As evident from the above progress, while current polarization-tunable photoconductive antennas can control terahertz polarization angles, their utility is hindered by two major constraints: the limited variety of producible linear polarization angles and poor controllability over polarization distortion. These shortcomings significantly restrict the scope, accuracy, and efficiency of polarization detection for anisotropic materials. For interdigitated array photoconductive antennas, even if they can emit terahertz waves at arbitrary polarization angles, the severe polarization distortion necessitates placing an additional polarizer to achieve practical polarization detection. This requirement substantially impedes improvements in both the precision and speed of time-domain terahertz ellipsometry system. For multi-electrode photoconductive antennas, the conventional symmetrical electrode design confines photocurrent flow to directions at multiples of 45°. Consequently, the achievable terahertz polarization can only be switched in 45° steps, resulting in a limited set of polarization states. This constraint falls short of meeting the diverse demands for precise polarization detection in anisotropic materials. Furthermore, multi-electrode photoconductive antennas are typically limited to relatively low applied bias voltages due to their complex electrode configurations, which constrain their achievable radiated power.
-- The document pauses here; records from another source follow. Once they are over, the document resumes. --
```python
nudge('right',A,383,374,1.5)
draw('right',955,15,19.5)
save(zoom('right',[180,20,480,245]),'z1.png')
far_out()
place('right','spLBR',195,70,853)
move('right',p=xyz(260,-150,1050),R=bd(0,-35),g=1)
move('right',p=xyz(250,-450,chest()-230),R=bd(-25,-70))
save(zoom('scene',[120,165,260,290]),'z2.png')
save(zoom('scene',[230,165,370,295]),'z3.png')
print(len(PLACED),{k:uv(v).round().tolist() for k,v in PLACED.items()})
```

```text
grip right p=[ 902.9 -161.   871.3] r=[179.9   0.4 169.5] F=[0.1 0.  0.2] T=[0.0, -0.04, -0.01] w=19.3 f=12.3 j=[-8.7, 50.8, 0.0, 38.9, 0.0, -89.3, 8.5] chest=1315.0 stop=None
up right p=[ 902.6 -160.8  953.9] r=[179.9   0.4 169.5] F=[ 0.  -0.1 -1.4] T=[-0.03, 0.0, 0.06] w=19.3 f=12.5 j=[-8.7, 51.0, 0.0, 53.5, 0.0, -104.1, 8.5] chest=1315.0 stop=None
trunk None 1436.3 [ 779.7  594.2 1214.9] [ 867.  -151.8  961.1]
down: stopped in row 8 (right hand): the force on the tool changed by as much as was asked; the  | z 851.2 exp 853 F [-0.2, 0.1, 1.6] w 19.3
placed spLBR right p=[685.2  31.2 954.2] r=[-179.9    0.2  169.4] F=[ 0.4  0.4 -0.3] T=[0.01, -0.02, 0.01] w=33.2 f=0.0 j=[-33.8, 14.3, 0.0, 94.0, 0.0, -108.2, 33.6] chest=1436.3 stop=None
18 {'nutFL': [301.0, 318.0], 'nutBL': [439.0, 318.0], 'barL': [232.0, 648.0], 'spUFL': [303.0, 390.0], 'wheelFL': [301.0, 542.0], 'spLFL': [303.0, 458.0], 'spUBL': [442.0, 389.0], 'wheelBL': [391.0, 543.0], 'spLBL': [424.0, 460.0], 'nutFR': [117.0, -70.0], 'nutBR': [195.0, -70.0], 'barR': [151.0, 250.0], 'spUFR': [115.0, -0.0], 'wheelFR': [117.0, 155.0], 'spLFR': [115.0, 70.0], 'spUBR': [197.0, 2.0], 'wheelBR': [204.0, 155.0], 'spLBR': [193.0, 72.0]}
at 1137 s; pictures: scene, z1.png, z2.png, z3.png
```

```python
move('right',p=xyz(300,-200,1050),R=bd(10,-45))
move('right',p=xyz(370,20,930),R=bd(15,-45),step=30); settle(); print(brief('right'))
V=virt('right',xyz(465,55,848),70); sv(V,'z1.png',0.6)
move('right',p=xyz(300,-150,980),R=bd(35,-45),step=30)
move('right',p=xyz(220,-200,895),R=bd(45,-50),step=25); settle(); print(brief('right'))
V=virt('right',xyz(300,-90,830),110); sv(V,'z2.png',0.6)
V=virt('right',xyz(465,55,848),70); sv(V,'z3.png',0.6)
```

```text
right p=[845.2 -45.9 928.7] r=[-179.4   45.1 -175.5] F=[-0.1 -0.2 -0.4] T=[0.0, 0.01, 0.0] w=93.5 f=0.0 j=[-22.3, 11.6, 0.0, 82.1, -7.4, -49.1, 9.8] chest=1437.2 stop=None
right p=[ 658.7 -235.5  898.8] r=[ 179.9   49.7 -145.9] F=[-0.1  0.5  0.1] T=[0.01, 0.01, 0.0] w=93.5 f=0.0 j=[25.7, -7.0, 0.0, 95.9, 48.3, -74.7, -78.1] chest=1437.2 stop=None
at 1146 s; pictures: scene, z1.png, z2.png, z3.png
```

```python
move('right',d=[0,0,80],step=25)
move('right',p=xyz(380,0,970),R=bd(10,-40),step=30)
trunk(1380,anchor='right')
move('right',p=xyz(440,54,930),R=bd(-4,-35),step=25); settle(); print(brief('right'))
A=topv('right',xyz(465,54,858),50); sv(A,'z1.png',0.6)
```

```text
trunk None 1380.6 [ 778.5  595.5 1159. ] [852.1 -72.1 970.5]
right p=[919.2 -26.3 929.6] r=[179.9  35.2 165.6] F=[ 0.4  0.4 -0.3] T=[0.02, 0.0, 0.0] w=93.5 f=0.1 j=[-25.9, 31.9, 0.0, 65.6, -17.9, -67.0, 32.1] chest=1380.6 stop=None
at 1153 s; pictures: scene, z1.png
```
In this paper, we propose a four-electrode photoconductive antenna featuring asymmetric offset semicircular electrodes for terahertz wave polarization control. By employing an asymmetric electrode layout to steer the photocurrent flow, the antenna can emit linearly polarized terahertz waves with polarization angles different from the conventional multiples of 45°. This design significantly expands the diversity of terahertz polarization angles. Concurrently, the electrode structure of asymmetrically offset photoconductive antenna was optimized. By redesigning the electrodes into a semicircular shape, the strong electric field near the electrodes was reduced, thereby significantly suppressing electrical breakdown and ultimately allowing for a substantially increased applicable bias voltage. Compared to the arc-shaped electrodes PCA without offset [29], the maximum bias voltage for the proposed asymmetric offset semicircular multi-electrode PCA was raised from 41 V to 70 V. The simulation results indicate that the radiated power was correspondingly enhanced, reaching 14.5 µW.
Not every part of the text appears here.